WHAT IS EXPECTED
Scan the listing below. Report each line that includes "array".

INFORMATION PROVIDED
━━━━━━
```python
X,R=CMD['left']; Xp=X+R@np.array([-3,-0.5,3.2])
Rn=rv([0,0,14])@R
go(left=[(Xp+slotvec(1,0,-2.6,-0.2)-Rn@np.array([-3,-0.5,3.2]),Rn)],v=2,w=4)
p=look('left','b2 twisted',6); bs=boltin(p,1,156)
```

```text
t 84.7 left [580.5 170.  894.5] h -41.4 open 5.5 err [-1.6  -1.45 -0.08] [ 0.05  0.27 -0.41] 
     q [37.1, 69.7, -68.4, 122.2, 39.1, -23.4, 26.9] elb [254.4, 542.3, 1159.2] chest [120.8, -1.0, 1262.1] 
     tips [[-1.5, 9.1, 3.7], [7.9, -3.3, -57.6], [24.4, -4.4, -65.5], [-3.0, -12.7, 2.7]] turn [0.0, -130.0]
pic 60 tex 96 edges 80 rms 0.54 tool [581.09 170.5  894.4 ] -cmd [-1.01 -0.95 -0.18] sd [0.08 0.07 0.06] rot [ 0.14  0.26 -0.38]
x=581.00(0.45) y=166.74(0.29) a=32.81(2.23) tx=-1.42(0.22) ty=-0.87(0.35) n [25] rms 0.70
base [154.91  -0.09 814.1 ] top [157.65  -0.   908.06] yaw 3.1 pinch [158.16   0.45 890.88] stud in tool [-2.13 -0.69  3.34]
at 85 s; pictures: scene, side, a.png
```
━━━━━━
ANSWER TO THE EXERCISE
X,R=CMD['left']; Xp=X+R@np.array([-3,-0.5,3.2])
go(left=[(Xp+slotvec(1,0,-2.6,-0.2)-Rn@np.array([-3,-0.5,3.2]),Rn)],v=2,w=4)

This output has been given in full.